Xian Zhuang, que acababa de entrar en la sala de urgencias, estaba sentada sola y en silencio fuera de la sala.
Sostenía el teléfono y respondía a un mensaje de Hang Zhuang.
Restaurante occidental Lanwei, planta 11, zona VIP.
Los ojos de En Lin no dejaban de mirar hacia la puerta del reservado.
Pensó que las dos personas que acababan de salir volverían pronto, y los platos de la mesa ya habían sido servidos, pero no habían regresado.
¿Qué estaba pasando?
En Lin murmuró para sí misma: —Xian lleva mucho tiempo fuera.
¿Por qué no ha vuelto todavía?
¡Ha pasado casi media hora!
Y el segundo hermano.
Le pedí que trajera a Xian de vuelta para cenar.
¿Por qué tarda tanto?
¡Tengo un poco de hambre!
Huai Zhuang se quedó mirando la exquisita comida de la mesa y miró a En Lin con aire acusador: —¡Mamá!
¿Aún te preocupa que se pierdan en Lanwei?
¿Por qué no comemos primero?
Deberían volver pronto.
Ming Zhuang guardó el teléfono y miró los resultados.
Dijo alegremente: —¿Qué prisa hay?
De todas formas, todavía no han vuelto.
Voy a sacar unas cuantas fotos más para que las vean mis amigos.
Huai Zhuang se quedó sin palabras.
Estaba bien que su madre tuviera esa costumbre, pero ¿por qué su padre tenía la manía de sacar fotos cuando salían a comer y a divertirse?
Huai Zhuang lo pensó y comprendió.
Su padre siempre había seguido el ejemplo de su madre, ¡así que no era difícil entender por qué la imitaba!

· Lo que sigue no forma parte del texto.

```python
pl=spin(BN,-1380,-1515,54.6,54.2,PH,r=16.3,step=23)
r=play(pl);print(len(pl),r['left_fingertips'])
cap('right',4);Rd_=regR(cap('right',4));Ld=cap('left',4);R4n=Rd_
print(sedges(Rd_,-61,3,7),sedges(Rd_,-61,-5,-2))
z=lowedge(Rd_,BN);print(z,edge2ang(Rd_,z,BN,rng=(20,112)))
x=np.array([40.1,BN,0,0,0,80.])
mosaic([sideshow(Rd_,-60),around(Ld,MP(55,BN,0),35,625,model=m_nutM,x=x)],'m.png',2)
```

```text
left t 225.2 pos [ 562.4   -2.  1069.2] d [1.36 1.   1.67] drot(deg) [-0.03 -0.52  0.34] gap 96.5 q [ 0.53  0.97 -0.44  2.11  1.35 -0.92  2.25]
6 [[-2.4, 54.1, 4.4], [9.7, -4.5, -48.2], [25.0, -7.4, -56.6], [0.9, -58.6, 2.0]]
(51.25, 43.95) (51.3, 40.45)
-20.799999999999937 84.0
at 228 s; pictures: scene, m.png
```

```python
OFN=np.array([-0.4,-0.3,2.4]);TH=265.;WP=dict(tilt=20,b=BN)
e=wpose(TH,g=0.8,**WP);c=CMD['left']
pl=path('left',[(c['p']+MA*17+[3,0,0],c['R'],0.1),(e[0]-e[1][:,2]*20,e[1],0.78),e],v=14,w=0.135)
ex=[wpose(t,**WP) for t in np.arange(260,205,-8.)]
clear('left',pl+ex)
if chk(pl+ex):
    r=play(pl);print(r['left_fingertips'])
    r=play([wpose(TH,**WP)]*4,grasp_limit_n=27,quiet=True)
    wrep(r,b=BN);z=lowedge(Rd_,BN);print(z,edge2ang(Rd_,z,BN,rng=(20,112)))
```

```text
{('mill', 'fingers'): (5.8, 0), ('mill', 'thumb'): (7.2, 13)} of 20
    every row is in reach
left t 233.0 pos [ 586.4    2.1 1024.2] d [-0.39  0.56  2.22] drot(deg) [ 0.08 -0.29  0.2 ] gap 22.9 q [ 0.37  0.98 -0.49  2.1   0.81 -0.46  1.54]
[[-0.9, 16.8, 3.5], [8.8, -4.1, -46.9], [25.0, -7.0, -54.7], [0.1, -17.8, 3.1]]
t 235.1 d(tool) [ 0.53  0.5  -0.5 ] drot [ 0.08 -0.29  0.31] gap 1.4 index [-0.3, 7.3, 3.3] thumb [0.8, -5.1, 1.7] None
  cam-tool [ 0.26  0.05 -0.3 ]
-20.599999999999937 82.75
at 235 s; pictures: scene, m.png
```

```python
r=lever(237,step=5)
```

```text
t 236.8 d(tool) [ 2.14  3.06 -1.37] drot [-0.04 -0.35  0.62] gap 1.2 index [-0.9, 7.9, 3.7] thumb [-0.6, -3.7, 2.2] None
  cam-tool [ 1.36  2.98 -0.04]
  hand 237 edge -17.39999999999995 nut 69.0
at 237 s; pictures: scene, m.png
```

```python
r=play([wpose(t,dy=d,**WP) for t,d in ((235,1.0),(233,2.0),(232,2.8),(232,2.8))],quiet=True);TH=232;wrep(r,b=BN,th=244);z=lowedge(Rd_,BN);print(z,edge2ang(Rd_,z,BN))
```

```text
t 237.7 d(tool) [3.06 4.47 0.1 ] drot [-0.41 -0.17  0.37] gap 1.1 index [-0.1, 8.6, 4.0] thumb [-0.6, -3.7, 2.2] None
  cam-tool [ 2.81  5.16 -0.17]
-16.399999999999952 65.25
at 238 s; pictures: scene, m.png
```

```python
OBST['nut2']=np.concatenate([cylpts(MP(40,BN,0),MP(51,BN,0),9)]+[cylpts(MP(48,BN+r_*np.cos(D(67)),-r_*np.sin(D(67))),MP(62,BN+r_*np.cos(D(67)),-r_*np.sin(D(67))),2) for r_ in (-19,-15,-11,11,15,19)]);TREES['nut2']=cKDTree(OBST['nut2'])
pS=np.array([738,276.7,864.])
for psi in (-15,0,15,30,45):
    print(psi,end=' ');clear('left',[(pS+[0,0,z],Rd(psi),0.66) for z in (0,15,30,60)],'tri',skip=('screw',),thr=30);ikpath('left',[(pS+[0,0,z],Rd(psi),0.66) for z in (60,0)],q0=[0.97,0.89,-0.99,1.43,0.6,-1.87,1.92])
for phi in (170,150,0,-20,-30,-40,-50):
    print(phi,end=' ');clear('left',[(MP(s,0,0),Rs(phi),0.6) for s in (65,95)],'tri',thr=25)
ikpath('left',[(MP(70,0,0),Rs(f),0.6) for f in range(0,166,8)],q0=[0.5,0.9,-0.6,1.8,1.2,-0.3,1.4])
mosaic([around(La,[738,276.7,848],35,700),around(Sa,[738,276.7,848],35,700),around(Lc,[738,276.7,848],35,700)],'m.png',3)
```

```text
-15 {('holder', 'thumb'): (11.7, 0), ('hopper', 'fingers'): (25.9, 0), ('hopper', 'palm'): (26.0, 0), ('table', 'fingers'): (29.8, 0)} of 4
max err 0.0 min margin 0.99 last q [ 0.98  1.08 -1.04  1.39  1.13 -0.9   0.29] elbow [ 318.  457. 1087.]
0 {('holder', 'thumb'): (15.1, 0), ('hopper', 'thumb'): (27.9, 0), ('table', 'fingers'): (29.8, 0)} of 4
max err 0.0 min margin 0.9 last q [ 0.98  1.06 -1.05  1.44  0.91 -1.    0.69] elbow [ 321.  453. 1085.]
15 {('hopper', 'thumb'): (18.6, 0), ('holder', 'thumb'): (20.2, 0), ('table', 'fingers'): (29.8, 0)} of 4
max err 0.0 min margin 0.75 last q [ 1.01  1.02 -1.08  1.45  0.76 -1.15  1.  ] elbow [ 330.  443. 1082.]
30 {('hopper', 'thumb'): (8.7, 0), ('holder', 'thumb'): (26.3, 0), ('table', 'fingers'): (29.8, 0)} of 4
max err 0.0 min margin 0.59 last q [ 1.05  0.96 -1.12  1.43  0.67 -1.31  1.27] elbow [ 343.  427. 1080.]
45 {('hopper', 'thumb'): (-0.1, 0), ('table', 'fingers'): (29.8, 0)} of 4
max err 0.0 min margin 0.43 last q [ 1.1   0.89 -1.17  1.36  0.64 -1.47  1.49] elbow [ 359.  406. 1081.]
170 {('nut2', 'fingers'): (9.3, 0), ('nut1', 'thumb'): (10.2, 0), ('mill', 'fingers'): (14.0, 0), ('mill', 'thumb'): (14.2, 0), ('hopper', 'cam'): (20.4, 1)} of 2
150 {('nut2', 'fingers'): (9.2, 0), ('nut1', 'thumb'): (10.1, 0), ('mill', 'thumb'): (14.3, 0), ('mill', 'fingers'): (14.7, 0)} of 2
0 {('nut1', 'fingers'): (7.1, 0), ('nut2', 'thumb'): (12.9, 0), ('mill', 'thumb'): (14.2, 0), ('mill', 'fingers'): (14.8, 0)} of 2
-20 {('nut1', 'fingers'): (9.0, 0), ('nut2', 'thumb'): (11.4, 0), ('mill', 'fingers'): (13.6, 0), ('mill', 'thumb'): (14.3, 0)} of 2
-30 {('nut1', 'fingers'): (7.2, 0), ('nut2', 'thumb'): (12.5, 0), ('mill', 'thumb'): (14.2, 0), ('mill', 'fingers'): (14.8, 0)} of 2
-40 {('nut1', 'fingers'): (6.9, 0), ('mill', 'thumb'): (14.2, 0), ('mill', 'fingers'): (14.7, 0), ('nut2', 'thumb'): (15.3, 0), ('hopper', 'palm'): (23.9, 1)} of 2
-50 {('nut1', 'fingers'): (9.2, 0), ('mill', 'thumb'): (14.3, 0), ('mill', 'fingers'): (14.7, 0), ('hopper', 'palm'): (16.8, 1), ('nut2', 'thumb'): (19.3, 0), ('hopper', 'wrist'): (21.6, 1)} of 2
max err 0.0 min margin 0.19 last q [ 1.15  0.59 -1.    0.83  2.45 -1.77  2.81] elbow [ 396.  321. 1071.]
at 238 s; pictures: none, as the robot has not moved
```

Sin embargo, parecía que le habían vuelto a dar una sobredosis de azúcar.
Huai Zhuang sentía tanta hambre que estaba a punto de perder la cabeza.
¿En qué tonterías estaba pensando?
—Por cierto, Xian lleva mucho tiempo fuera.
¿Ha ganado algún premio gordo?
—Ming Zhuang miró las fotos con satisfacción y levantó la cabeza para preguntarle a En Lin.
En Lin se giró para mirarlo y negó con la cabeza.
—¡No lo sé!
¡La llamaré para preguntar!
—No hace falta, Mamá.
Acaba de ganar un gran premio abajo.
¡Está tan contenta que ha ido a ver los premios con la gente de la tienda!
—explicó rápidamente Hang Zhuang, que acababa de entrar por la puerta cuando oyó las palabras de En Lin.
—¿Qué?
—preguntó En Lin, perpleja.
Hang Zhuang se sentó de nuevo en su sitio y fingió calmarse.
—¡Comamos primero y no la esperemos!
En Lin miró al inusual Hang Zhuang y preguntó con una expresión extraña: —¿Por qué no nos lo ha dicho?
No, ¡eso no está bien!
¡Ese no es su estilo de hacer las cosas!
—¡Sí!
La hermana menor no hace las cosas así; ¿cómo podría dejarnos aquí sin ninguna explicación?
—Huai Zhuang miró a Hang Zhuang y preguntó confundido.